Гитлер, говоривший с заметным австрийским акцентом, предложил всем выпить по кружке доброго пива. За столиком в маленькой пивной он расспрашивал меня о моем участии в войне, о наградах, о семье, об особенностях летной профессии, о моих увлечениях. Он был чертовски внимательным, деликатным, чутким и любознательным собеседником. Он оставил о себе самое благоприятное впечатление. Расставаясь, Гитлер обратился к Гессу:
— Рудольф. Зачем ты прятал от меня этого парня? Нам бы десяток-другой таких молодых офицеров-ветеранов, как Баур, и партия была бы несокрушима!

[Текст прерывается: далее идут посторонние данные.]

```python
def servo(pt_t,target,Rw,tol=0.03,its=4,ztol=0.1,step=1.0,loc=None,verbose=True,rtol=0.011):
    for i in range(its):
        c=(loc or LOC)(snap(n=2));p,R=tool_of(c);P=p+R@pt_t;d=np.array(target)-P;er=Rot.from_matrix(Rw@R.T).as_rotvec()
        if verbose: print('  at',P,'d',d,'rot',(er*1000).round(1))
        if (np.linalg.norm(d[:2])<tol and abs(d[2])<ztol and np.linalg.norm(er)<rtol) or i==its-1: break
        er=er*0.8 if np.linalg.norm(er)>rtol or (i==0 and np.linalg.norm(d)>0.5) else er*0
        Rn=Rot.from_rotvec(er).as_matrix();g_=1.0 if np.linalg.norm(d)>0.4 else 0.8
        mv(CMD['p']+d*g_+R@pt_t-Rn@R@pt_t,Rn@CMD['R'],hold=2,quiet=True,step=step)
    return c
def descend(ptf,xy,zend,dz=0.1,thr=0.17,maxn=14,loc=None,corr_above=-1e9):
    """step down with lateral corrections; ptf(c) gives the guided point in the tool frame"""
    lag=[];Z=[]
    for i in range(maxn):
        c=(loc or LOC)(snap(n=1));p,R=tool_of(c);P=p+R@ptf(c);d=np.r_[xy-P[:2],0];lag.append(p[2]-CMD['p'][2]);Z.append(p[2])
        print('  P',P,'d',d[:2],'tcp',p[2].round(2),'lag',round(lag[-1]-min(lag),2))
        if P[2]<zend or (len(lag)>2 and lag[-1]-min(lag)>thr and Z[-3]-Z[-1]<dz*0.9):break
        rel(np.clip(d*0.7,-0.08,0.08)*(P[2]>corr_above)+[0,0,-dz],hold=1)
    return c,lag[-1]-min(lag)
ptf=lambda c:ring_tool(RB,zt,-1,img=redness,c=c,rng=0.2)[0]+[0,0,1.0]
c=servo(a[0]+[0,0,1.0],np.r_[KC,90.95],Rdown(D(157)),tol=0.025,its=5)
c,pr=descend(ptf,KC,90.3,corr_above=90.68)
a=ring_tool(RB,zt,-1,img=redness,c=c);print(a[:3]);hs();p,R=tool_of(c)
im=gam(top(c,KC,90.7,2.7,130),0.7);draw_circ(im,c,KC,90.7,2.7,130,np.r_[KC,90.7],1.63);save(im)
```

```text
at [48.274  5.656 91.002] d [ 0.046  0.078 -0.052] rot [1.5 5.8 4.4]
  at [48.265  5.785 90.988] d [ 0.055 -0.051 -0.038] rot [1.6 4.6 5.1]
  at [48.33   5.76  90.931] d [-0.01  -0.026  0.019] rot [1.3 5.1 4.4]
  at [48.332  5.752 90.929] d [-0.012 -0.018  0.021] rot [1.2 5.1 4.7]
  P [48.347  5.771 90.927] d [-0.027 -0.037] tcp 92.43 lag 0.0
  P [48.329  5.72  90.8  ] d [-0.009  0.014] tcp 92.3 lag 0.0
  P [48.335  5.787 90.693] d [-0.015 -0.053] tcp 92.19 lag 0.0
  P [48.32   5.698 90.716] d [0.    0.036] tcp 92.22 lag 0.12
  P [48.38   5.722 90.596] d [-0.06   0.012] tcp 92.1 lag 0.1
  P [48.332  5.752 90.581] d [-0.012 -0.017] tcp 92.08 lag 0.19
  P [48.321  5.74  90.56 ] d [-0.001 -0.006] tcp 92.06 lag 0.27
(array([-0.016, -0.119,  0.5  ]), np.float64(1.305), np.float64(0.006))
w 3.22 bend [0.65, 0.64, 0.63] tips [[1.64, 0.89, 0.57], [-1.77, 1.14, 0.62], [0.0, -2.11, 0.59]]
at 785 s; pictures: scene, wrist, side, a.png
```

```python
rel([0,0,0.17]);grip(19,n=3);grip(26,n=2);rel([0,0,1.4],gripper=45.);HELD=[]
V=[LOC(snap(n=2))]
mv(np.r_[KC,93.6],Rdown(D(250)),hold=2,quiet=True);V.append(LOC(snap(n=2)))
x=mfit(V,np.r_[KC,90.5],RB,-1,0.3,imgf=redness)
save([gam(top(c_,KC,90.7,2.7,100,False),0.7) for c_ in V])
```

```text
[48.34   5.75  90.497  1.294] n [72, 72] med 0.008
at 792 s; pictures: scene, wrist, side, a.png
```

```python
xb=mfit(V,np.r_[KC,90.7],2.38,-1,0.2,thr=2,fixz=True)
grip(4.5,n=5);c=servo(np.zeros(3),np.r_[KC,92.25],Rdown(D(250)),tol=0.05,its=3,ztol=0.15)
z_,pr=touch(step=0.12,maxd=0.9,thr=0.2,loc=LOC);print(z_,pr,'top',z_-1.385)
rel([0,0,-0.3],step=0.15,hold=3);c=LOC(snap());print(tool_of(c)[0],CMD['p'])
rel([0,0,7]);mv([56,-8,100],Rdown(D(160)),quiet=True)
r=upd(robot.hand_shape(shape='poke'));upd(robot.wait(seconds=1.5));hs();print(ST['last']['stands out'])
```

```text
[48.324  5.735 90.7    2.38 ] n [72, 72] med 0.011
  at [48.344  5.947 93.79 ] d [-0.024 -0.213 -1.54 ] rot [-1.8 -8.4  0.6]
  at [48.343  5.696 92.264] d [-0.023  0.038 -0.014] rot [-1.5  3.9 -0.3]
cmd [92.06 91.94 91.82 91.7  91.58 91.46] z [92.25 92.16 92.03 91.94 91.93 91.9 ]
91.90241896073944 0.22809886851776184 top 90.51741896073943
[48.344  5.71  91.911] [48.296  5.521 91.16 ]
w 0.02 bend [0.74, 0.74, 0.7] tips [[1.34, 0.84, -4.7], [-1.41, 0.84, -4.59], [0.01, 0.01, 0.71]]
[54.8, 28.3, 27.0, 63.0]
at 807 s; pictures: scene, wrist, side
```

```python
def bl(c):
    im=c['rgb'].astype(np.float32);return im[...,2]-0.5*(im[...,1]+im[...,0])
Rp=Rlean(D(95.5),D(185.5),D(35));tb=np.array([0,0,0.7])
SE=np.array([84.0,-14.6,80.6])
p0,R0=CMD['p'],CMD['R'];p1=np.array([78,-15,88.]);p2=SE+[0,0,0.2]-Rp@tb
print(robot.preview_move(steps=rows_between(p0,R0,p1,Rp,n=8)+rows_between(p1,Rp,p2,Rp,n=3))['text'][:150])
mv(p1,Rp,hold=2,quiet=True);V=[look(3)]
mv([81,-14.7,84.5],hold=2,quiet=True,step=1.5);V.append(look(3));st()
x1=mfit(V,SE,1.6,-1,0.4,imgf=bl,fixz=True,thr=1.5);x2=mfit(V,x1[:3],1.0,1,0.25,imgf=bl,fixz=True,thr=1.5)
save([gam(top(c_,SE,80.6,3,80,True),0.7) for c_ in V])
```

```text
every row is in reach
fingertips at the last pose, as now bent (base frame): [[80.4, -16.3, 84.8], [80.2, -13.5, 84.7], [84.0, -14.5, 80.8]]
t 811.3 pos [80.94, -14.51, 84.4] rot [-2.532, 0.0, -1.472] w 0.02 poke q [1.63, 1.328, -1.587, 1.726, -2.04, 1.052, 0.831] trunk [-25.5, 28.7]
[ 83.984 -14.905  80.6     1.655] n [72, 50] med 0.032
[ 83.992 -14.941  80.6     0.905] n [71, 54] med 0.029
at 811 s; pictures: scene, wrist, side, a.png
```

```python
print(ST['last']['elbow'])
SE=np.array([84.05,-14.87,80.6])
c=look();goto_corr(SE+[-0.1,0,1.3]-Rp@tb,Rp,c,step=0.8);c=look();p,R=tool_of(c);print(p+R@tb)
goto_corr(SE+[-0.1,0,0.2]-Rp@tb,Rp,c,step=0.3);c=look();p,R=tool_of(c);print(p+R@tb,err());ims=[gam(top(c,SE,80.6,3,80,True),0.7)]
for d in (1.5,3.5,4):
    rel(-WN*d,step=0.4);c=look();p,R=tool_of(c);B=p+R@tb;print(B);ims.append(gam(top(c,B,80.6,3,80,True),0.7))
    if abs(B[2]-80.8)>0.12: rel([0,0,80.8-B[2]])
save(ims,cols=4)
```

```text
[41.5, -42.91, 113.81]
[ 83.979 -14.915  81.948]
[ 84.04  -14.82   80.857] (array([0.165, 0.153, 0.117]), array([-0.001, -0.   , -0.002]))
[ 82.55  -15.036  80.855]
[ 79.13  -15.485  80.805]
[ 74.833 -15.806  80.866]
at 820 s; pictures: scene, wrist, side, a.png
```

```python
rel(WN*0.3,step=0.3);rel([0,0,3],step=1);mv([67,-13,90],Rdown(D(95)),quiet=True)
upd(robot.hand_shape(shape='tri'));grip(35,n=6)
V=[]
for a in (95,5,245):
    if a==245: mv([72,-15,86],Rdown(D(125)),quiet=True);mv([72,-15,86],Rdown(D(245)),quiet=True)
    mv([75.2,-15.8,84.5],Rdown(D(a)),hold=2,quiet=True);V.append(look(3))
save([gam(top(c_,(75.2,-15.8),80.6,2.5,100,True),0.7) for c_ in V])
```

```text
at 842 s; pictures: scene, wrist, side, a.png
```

Мне же на прощание он сказал:
— Господин обер-лейтенант. Мне было приятно с вами познакомиться и чрезвычайно интересно побеседовать. Думаю, мы обязательно будем вместе. Ваши взгляды, прошу меня извинить, говорю прямо, как солдат солдату, еще не совсем политически оформились. Но главное, что у них есть, здоровая основа и горячее желание служить Германии и немецкому народу. Верю, что вы будете одним из самых известных пилотов новой, сильной и процветающей Германии. — От этих слов я был счастлив.
Мы долго не встречались с ним после завершения цикла университетских лекций профессора Хаустховера. Как-то в конце ноября двадцать второго года Гесс позвонил мне утром на аэродром и спросил, хочу ли я послушать публичное выступление Гитлера? Я ответил утвердительно. Он пригласил меня на семь вечера в пивной зал «Киндлькеллер». При встрече Гесс вручил мне пригласительный билет, заметив, чтобы я не вздумал его потерять. Позже я понял почему. При входе в пивную, имевшую форму прописной буквы «L», стояли охранники. Это были здоровенные детины, одетые в кожаные куртки, подпоясанные ремнями, кепи, галифе армейского образца, заправленные в высокие шнурованные ботинки. У каждого в руках имелась дубинка. Они внимательно осмотрели наши пригласительные билеты, приветливо улыбнулись Гессу и, обратив внимание на мою летную форму с орденскими планками, уважительно посторонились.
Пивная была забита до отказа. Среди приглашенной публики выделялись бывшие офицеры, молодежь, облаченная в баварские национальные костюмы. Было много мелких чиновников, лавочников, рабочих, железнодорожников в черной форме. Подошел Розенберг и сквозь толпу стал прокладывать нам с Гессом дорогу. Мы пробрались к помосту и сели на свободные места слева от него. Затем Гесс с Розенбергом куда-то ушли, а их места немедленно заняли пожилой рабочий в толстой фланелевой куртке, пахнувшей мазутом, и экзальтированная дама неопределенных лет. Она, прижав обе ладони к груди, беспрерывно вертела головой и произносила:
— Ах! Успела. Ах! Успела. Ах! Какое счастье!
На помосте стояли трое мужчин. Гитлера я среди них не узнал. Я повернулся к соседу и спросил, не знает ли он, где Гитлер? Тот подозрительно поглядел на меня, указал на одного из троих и низким, прокуренным голосом произнес:
— Да вот же он. Не видишь, что ли? А вон тот, что слева, низенький, это Макс Аман. Тот, что справа в очках, Антон Декслер. Ты первый раз никак?
— Ага, — буркнул я.
— Не дрейфь. Здесь все свои. В обиду не дадим.